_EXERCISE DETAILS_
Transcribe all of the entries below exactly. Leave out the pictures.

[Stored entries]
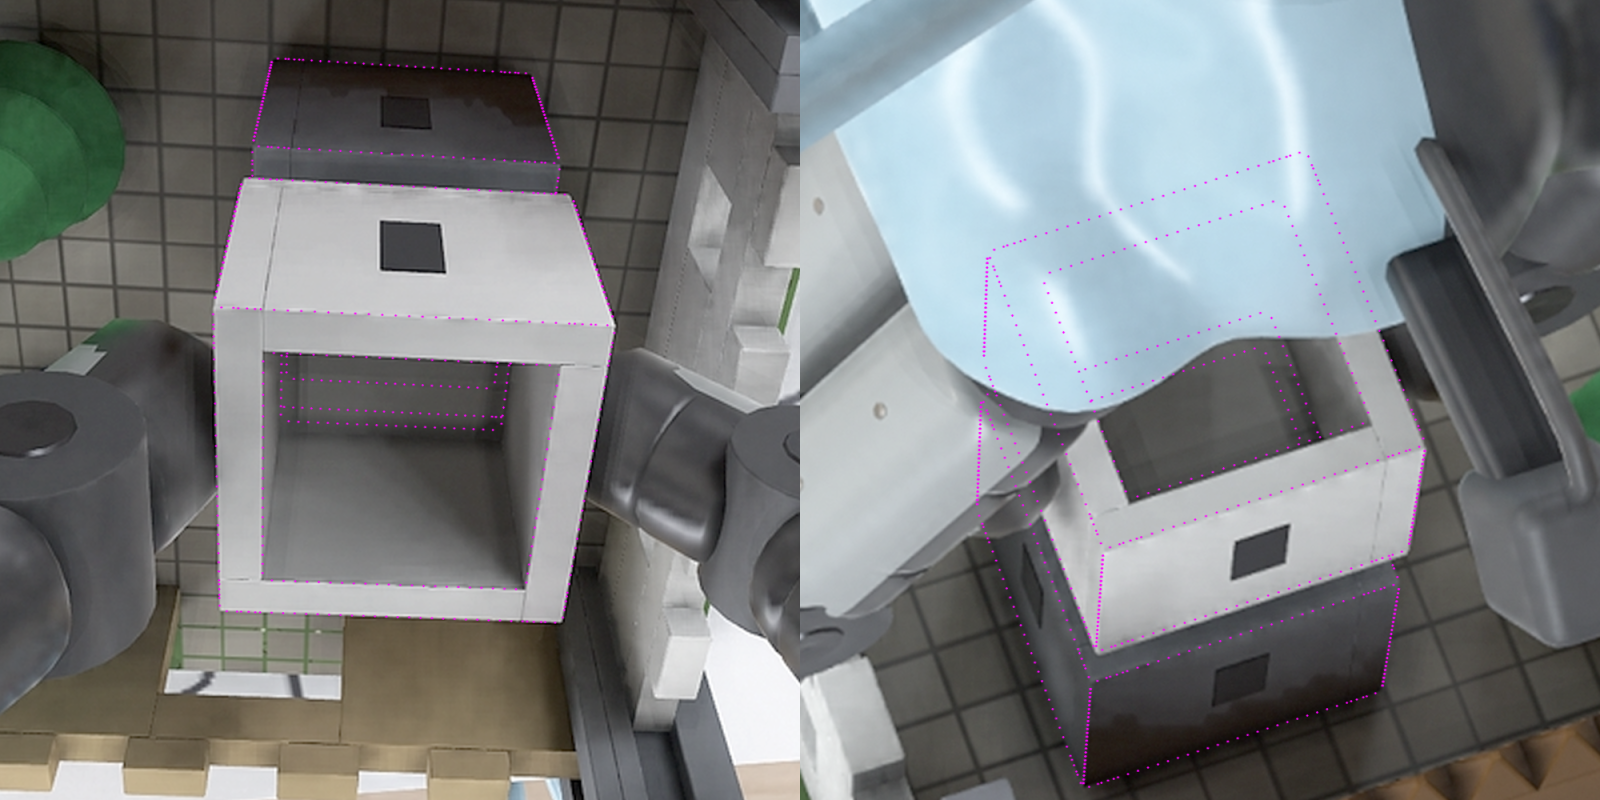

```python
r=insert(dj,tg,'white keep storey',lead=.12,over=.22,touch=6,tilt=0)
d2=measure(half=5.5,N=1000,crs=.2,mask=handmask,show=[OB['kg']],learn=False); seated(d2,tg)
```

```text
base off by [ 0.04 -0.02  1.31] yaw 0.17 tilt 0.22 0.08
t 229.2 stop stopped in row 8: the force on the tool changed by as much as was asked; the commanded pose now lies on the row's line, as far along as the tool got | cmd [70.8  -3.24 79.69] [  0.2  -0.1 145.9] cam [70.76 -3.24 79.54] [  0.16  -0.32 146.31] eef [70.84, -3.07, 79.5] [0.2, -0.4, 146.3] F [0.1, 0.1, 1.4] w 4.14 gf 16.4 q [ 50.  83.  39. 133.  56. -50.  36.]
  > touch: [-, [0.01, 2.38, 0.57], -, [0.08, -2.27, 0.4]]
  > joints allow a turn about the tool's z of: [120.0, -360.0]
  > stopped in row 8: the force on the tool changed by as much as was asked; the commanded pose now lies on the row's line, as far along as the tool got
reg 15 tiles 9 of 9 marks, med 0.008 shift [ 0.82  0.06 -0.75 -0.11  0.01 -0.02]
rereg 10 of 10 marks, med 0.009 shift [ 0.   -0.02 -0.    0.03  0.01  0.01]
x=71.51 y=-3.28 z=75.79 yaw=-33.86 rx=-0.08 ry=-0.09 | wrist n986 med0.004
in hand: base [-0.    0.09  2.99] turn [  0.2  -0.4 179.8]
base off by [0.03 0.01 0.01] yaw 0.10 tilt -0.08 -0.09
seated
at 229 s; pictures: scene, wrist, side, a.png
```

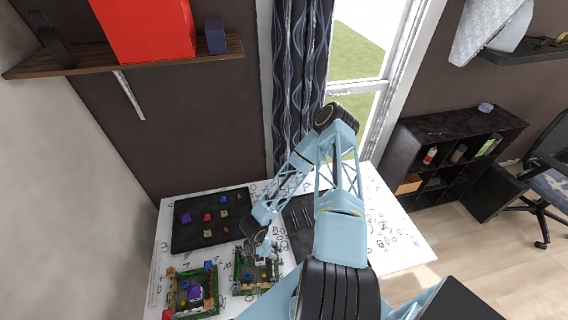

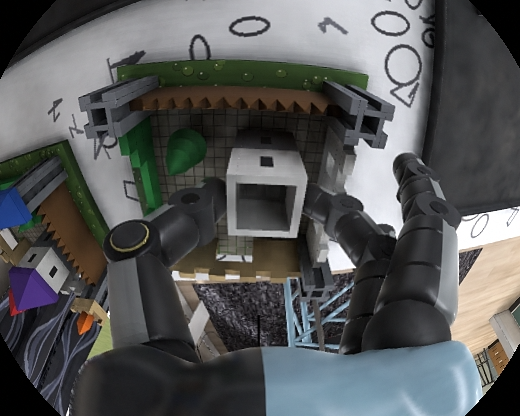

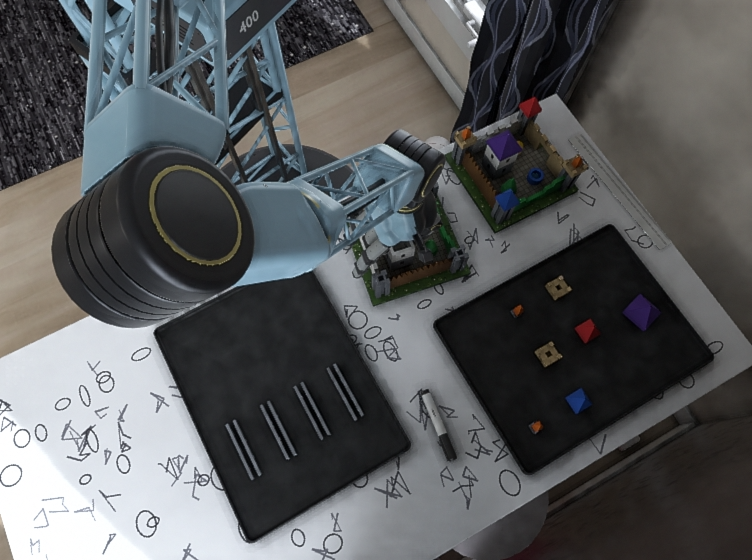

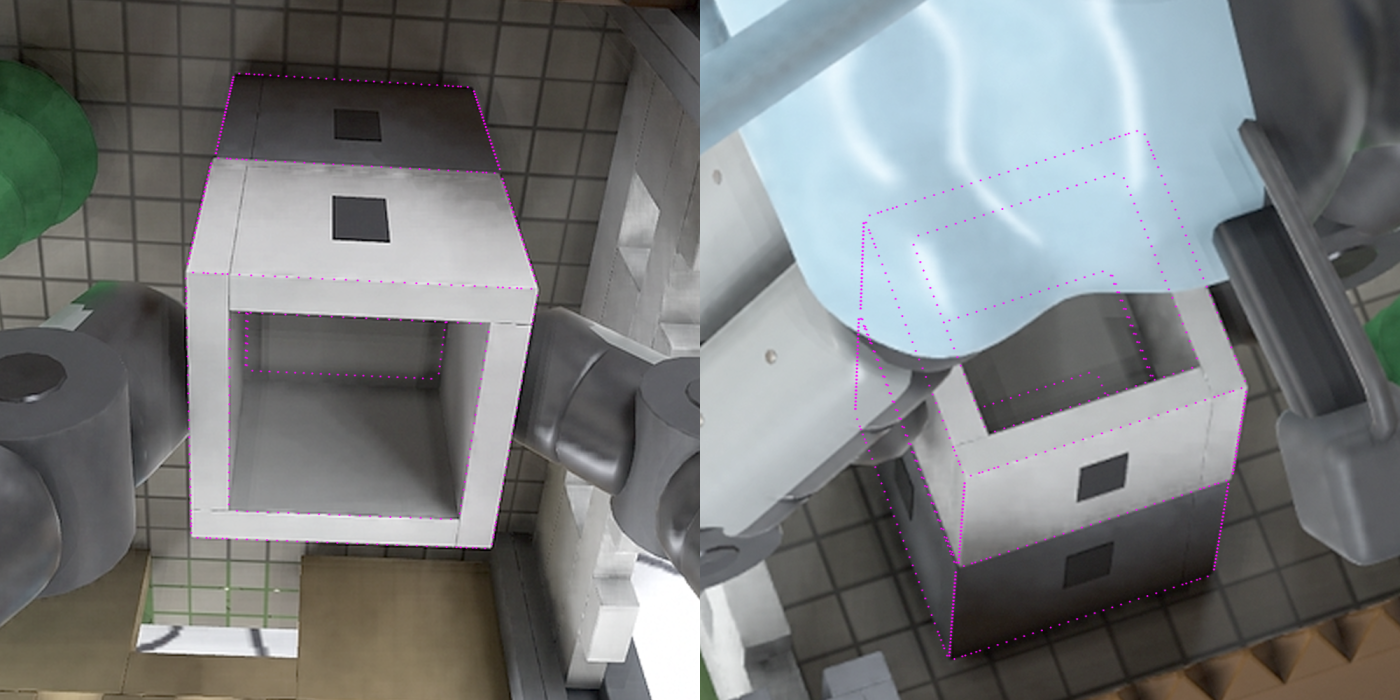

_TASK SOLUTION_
```python
r=insert(dj,tg,'white keep storey',lead=.12,over=.22,touch=6,tilt=0)
d2=measure(half=5.5,N=1000,crs=.2,mask=handmask,show=[OB['kg']],learn=False); seated(d2,tg)
```

```text
base off by [ 0.04 -0.02  1.31] yaw 0.17 tilt 0.22 0.08
t 229.2 stop stopped in row 8: the force on the tool changed by as much as was asked; the commanded pose now lies on the row's line, as far along as the tool got | cmd [70.8  -3.24 79.69] [  0.2  -0.1 145.9] cam [70.76 -3.24 79.54] [  0.16  -0.32 146.31] eef [70.84, -3.07, 79.5] [0.2, -0.4, 146.3] F [0.1, 0.1, 1.4] w 4.14 gf 16.4 q [ 50.  83.  39. 133.  56. -50.  36.]
  > touch: [-, [0.01, 2.38, 0.57], -, [0.08, -2.27, 0.4]]
  > joints allow a turn about the tool's z of: [120.0, -360.0]
  > stopped in row 8: the force on the tool changed by as much as was asked; the commanded pose now lies on the row's line, as far along as the tool got
reg 15 tiles 9 of 9 marks, med 0.008 shift [ 0.82  0.06 -0.75 -0.11  0.01 -0.02]
rereg 10 of 10 marks, med 0.009 shift [ 0.   -0.02 -0.    0.03  0.01  0.01]
x=71.51 y=-3.28 z=75.79 yaw=-33.86 rx=-0.08 ry=-0.09 | wrist n986 med0.004
in hand: base [-0.    0.09  2.99] turn [  0.2  -0.4 179.8]
base off by [0.03 0.01 0.01] yaw 0.10 tilt -0.08 -0.09
seated
at 229 s; pictures: scene, wrist, side, a.png
```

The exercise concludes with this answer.